SPECTRE: a multi-purpose autoencoder model for decontamination and anomaly detection on anomalous business process event logs
摘要
Business Process Management (BPM) plays a crucial role in overseeing organizational operations. BPM solutions generate vast quantities of data in the form of process event logs. These logs act as digital footprints of real-world activities. As deviations occur, they are captured inside event logs. Given that these anomalies can range anywhere from simple operational mishaps to fraud, and may lead to significant monetary loss. Consequently, the detection, analysis, and prevention of these instances are of utmost importance. In this paper, we introduce SPECTRE, the Spectral-channel Parallel Encoder with Contextual Attention for Reconstruction and Enhancement, an unsupervised and multi-purpose autoencoder framework developed for decontamination and anomaly detection in business process traces by reconstructing clean sequences from contaminated event logs.

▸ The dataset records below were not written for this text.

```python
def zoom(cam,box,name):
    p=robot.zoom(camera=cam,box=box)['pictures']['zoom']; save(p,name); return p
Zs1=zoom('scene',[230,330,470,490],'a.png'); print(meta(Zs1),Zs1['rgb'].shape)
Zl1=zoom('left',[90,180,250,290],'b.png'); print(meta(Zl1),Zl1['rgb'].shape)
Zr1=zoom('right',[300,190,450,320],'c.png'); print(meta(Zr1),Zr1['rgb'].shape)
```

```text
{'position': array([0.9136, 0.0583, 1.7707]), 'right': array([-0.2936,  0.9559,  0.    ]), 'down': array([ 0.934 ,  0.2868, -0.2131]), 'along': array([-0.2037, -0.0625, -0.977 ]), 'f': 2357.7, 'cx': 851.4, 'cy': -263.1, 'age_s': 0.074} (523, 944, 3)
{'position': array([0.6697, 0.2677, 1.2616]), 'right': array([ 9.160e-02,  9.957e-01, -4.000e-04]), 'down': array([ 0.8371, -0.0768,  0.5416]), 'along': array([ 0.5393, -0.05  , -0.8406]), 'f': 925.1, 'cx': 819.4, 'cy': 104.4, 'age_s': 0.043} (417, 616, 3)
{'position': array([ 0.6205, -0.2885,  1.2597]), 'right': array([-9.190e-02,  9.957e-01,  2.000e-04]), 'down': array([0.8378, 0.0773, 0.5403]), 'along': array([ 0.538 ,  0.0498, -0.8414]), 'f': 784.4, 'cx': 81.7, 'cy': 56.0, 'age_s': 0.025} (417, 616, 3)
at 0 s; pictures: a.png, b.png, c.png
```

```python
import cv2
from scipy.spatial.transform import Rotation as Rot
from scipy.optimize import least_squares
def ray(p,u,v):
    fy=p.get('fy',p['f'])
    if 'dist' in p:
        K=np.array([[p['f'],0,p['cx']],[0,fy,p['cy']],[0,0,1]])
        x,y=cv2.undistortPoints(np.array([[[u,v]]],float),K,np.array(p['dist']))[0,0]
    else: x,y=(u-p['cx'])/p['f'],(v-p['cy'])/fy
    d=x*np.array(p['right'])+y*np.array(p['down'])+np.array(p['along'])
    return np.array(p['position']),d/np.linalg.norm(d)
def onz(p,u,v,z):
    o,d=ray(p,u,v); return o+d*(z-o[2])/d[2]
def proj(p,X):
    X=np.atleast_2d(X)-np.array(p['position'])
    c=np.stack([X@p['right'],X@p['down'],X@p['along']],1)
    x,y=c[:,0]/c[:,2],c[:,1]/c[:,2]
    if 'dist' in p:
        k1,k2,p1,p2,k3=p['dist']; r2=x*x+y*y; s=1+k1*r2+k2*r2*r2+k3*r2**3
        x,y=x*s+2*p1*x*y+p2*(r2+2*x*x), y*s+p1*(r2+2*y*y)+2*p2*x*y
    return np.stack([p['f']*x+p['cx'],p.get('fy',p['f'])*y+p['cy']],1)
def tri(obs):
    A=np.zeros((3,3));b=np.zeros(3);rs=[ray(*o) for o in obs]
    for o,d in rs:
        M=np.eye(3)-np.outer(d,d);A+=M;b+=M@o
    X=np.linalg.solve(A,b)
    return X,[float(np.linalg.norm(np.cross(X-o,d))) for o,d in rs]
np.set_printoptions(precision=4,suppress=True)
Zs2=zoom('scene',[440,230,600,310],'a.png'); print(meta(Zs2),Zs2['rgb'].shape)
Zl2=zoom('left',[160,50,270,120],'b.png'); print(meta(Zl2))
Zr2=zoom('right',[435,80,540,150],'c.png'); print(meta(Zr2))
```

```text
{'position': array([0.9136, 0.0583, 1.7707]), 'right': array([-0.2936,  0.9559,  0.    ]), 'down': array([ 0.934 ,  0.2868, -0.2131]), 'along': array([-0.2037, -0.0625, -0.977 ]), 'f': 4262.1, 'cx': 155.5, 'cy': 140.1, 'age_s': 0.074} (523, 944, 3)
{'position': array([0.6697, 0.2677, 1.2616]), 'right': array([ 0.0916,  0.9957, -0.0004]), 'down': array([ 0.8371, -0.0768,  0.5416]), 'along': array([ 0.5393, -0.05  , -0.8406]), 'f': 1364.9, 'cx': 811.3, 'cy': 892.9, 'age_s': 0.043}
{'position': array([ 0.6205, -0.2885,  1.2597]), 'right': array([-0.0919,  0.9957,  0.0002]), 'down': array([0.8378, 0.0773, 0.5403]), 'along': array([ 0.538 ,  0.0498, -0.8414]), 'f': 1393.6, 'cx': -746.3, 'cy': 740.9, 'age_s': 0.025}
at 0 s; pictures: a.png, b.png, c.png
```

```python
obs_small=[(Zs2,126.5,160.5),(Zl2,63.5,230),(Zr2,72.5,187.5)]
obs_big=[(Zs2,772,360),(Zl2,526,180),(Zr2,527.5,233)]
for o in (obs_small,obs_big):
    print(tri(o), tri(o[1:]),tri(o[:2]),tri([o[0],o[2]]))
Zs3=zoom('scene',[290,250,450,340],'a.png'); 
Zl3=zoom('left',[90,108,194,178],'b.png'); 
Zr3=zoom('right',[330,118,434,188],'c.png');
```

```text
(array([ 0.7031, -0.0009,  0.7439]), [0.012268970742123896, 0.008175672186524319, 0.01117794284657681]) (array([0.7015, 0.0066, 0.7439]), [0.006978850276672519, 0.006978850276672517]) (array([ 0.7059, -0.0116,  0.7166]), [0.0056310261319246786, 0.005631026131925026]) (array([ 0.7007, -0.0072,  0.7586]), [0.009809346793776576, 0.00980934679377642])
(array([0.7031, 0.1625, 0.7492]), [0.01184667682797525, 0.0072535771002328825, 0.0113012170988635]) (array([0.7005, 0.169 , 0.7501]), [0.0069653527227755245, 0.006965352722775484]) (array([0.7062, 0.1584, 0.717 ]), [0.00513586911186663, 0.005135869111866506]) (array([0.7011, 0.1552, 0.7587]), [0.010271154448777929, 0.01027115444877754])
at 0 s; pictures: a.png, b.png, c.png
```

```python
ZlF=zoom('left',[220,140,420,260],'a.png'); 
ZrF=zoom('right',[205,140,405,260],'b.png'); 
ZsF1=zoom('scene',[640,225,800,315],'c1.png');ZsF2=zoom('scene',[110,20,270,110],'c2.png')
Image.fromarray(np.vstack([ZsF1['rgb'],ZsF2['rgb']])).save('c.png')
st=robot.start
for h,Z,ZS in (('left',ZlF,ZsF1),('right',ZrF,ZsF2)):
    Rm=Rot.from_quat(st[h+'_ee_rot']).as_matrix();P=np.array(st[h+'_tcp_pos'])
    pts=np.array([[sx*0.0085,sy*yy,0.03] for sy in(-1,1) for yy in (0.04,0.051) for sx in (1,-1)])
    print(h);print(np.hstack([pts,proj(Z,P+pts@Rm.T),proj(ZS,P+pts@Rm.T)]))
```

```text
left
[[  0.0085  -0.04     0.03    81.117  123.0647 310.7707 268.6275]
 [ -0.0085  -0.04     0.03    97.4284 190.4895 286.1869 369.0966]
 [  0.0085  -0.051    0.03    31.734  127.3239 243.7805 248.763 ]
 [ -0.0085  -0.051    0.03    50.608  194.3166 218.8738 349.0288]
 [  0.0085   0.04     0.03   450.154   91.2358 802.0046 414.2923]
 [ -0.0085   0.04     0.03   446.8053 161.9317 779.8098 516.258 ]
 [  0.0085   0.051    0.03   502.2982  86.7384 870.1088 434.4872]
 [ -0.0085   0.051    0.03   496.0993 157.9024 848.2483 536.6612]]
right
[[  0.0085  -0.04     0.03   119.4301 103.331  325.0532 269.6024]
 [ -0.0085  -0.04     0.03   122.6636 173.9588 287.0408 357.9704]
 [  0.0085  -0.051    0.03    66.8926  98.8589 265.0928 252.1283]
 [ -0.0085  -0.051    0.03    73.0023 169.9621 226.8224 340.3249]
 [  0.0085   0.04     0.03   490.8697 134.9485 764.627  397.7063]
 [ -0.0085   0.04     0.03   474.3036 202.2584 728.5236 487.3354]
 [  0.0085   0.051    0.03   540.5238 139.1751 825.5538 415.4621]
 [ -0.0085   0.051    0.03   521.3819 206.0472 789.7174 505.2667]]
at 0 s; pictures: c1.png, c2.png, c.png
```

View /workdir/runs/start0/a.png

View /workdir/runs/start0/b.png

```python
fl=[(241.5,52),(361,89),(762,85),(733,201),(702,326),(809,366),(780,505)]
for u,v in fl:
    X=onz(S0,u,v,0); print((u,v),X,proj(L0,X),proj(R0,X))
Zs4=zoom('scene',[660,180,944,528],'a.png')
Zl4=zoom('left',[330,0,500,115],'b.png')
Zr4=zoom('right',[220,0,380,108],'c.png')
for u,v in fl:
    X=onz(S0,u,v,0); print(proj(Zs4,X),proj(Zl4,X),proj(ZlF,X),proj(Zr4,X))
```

Our study comprehensively evaluates the proposed approach on 11 datasets: 7 public and 4 private. To push the model further on datasets with scarce traces, we employ a data augmentation method referred to as Reduction Window. Experimental results validate SPECTRE’s effectiveness, achieving up to 0.9994 in decontamination accuracy and an F1-score of 0.996 in event-level anomaly detection. This is achieved while preserving near-linear scalability in processing large volumes of events. Furthermore, Reduction Window approach noticeably boosted performance, yielding up to 2% improvement in decontamination accuracy and up to 45% gain in anomaly detection performance on challenging logs.